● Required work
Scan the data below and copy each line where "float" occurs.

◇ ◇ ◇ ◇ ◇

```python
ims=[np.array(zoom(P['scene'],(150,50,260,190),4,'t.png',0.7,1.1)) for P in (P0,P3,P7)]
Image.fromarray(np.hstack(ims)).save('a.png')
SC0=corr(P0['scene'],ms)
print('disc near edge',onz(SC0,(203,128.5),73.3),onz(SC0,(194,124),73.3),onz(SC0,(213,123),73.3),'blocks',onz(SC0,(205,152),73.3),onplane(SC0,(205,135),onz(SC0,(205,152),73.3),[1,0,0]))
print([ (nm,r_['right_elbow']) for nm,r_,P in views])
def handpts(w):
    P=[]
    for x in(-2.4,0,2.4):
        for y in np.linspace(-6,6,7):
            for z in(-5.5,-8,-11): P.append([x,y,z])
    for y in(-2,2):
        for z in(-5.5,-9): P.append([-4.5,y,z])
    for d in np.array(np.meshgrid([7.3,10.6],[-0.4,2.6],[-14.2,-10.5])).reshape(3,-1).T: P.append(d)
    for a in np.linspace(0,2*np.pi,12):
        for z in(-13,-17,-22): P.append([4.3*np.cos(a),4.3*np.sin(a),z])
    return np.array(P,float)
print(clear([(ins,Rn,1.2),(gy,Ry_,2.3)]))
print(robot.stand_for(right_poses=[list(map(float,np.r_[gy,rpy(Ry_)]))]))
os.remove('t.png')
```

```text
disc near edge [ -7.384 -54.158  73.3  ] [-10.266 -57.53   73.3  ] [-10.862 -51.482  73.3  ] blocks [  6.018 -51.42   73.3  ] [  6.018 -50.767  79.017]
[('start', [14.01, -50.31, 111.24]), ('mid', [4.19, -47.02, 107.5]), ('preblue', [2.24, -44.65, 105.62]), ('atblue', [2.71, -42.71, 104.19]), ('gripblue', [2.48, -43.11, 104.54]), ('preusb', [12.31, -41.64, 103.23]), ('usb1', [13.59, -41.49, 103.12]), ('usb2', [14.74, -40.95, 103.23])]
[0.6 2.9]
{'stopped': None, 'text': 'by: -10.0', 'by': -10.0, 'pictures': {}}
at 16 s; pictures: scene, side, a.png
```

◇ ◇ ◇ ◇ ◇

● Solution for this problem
    return np.array(P,float)
print(robot.stand_for(right_poses=[list(map(float,np.r_[gy,rpy(Ry_)]))]))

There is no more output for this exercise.